Loathing Trump as a person may be the ultimate reason you choose to prefer Harris, but Trump is going away after this Presidential election cycle, win or lose. It is policy, not person, that persists. A Trump loss will prompt another Trump, because both voters and politicians will recognize that Trump lost on personality rather than policy. A Trump victory, on the other hand, will dull the edge of outrage that the Left has inspired in the Right, and Trump's successor may very well be able to sneak some liberty and trad-conservatism into his platform.
Perfectly said. I've been trying to explain this to never-Trumpers and moderate Dems for years and they just write it off as "defending Trump." Even something like January 6 wouldn't have happened without this reactionary populist shift to the insanity of the Left. They pushed a subset of the population to the breaking point and that subset is extremely volatile. They'd be volatile without Trump around and they'd find someone else.
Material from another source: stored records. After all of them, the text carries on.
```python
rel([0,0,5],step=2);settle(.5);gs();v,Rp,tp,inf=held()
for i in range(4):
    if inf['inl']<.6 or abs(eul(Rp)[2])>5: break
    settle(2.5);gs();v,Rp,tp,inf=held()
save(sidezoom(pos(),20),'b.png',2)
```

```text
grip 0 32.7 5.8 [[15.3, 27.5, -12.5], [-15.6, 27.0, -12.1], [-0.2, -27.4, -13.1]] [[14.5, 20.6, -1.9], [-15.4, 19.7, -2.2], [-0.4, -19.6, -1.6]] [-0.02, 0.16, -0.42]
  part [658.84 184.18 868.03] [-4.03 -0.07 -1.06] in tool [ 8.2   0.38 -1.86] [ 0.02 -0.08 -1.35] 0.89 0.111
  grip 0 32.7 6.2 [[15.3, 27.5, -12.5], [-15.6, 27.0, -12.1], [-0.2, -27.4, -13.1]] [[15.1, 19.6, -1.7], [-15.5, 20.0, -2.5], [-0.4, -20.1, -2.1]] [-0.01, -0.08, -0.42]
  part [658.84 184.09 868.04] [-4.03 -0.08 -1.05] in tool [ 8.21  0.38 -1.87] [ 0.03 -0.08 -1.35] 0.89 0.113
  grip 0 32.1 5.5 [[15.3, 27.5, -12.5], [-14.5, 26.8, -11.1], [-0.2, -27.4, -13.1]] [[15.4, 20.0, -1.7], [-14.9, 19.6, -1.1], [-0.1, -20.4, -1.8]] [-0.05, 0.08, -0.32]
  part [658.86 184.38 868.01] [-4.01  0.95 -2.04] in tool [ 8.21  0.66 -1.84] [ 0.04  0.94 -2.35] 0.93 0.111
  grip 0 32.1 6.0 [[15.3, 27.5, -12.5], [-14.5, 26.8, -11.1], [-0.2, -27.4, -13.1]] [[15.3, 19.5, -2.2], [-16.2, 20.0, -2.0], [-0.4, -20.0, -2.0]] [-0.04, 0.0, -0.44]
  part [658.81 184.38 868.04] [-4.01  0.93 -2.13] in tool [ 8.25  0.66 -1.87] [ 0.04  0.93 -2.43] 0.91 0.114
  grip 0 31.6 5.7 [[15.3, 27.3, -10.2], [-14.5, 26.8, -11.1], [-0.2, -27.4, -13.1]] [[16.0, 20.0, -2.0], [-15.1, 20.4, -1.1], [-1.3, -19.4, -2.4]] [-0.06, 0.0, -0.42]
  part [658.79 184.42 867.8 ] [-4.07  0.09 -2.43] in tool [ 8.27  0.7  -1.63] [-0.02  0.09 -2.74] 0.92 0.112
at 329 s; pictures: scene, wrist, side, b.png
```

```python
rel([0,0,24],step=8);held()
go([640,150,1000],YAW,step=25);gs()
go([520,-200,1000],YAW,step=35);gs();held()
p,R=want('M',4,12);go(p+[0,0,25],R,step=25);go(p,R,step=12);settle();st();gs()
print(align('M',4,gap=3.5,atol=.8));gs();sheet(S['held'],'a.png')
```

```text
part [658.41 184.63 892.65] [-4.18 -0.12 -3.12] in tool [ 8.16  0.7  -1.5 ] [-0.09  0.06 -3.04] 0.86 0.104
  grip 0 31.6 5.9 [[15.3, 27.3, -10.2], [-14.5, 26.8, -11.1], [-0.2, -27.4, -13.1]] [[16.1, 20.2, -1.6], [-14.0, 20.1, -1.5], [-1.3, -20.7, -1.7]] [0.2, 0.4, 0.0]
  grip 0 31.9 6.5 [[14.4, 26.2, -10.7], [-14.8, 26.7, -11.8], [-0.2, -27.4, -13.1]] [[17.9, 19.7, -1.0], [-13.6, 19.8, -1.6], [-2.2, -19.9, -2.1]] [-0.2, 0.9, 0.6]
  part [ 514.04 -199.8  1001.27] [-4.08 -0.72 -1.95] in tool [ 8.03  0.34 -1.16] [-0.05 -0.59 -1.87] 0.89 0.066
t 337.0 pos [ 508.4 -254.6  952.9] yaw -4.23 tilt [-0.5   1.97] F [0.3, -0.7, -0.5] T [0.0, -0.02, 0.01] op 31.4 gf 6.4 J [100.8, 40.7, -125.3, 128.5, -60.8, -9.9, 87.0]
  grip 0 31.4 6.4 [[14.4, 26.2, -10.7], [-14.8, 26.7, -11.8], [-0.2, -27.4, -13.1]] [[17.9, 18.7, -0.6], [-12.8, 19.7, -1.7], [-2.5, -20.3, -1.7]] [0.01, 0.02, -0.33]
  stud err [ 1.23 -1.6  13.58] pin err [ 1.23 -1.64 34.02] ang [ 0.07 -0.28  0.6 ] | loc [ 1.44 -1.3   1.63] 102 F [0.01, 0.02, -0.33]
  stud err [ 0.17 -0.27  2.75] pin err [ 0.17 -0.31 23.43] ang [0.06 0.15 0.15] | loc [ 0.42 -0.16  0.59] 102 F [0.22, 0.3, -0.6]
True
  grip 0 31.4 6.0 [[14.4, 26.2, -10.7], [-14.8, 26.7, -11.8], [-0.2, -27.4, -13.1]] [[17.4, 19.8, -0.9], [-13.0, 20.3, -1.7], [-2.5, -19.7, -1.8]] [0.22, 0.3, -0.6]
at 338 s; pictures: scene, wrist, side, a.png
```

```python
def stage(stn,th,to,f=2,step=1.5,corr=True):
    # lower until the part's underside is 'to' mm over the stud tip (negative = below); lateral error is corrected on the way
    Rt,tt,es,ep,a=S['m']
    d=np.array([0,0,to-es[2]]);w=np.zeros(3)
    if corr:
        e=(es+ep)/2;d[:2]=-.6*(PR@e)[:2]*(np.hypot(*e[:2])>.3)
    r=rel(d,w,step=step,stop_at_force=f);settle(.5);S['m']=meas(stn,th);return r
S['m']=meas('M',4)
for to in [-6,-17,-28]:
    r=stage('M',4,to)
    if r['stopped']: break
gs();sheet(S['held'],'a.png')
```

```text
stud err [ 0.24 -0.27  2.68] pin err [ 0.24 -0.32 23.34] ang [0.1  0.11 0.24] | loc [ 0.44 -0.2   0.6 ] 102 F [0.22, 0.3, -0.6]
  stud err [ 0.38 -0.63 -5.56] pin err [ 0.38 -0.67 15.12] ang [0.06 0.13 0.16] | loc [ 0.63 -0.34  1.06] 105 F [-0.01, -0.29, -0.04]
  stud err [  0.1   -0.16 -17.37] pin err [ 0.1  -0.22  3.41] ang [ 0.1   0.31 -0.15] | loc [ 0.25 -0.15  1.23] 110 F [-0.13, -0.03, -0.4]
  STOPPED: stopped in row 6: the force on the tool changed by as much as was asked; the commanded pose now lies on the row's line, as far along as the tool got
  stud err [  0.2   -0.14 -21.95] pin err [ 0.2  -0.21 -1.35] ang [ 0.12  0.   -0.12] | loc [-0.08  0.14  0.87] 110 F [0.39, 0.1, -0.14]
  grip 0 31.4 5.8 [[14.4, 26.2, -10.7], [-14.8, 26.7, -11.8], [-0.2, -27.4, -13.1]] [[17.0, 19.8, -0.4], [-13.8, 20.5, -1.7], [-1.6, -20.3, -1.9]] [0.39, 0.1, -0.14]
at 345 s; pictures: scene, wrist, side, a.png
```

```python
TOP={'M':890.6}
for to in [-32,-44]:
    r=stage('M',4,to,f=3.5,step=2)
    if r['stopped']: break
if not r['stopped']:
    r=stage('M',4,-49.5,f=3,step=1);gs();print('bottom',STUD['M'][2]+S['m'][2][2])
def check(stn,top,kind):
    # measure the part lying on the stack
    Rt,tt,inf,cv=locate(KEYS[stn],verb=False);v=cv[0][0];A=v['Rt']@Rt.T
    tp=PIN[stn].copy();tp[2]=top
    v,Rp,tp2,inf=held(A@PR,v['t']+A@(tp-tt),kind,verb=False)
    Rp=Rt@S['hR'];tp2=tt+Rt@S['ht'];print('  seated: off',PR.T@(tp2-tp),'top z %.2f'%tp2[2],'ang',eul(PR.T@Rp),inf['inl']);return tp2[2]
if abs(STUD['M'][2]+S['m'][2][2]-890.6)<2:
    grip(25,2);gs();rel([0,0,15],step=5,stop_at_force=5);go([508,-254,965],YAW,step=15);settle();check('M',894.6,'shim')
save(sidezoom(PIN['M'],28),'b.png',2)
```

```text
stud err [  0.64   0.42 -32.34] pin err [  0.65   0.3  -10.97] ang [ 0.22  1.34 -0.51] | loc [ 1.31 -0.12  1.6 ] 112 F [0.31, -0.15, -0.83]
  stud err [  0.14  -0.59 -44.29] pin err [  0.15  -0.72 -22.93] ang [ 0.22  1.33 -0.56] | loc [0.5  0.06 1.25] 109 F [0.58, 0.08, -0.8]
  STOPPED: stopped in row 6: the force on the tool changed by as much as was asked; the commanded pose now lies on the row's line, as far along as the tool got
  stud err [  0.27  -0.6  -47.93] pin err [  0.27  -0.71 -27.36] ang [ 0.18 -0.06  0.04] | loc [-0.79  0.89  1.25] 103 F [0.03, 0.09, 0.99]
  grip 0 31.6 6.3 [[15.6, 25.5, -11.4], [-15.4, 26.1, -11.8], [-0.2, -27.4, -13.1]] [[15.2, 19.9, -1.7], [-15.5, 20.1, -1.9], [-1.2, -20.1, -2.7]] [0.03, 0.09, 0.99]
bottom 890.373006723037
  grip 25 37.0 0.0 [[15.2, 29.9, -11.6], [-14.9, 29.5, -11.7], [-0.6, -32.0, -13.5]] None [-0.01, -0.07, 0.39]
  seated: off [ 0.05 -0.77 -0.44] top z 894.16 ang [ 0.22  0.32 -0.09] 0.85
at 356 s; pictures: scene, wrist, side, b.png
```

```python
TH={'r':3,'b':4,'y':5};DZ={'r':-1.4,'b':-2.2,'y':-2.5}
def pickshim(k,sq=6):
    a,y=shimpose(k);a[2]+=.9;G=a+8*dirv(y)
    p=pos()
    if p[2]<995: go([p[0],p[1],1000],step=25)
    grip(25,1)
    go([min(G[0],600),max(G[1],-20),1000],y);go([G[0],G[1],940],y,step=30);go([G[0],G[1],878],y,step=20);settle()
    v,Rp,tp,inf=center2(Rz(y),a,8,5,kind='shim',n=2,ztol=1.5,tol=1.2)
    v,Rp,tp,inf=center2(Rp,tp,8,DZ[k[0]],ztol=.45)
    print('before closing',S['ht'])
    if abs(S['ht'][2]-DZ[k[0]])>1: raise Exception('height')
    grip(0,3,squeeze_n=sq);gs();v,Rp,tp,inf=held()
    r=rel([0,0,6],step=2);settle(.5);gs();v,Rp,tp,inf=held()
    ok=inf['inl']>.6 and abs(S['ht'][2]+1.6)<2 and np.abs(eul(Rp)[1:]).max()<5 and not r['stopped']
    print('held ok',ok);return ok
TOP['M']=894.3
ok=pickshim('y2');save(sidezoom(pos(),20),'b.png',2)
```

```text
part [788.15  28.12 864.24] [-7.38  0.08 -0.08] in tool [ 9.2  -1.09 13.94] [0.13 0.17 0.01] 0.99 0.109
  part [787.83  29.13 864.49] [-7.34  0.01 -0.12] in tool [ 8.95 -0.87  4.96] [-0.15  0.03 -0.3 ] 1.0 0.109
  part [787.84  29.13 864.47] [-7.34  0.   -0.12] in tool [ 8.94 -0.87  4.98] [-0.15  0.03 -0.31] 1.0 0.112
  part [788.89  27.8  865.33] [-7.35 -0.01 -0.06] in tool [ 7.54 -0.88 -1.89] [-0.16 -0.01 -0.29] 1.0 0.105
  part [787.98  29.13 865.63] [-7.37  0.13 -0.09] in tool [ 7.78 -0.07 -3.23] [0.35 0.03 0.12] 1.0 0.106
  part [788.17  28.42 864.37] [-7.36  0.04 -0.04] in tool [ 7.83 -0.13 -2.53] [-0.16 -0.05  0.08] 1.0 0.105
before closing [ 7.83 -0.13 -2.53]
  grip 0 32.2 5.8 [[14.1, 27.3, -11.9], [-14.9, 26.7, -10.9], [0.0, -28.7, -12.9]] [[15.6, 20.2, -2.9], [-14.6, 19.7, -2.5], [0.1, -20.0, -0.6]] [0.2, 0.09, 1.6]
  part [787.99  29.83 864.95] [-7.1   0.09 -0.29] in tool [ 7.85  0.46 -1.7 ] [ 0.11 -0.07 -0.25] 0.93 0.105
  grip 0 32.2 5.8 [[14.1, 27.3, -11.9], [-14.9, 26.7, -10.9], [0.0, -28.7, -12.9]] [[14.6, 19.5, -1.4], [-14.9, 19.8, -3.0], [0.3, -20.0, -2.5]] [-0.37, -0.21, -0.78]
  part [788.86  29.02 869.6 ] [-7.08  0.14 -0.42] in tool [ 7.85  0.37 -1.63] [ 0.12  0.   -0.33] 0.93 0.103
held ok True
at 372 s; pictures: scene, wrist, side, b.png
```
I never did and still do not understand why people want to vote based on an emotional response rather than facts and policies. Not all Trump policies are good, but the alternative, in my opinion, is catastrophic. I’m not fear mongering. I’m paying attention. A Harris administration will tax “unrealized capital gains”. Think about just that for a minute. Research the term. Single issue voters are a scourge on the country. If I was a single issue voter, say based on being for/against (insert hot button issue here) I would essentially be voting against a candidate that has many other policies that are far more positive for the country than where we are now. I think with my brain, not my heart. I will never understand voting against a candidate because you “don’t like” that candidate, as a person. As Mr Anderson has already stated, throwing out the baby with the bath water is a tactic many democrats or never trumpers are willing to do because of muh reproductive rights! Get out there and vote Tuesday! If you haven’t already!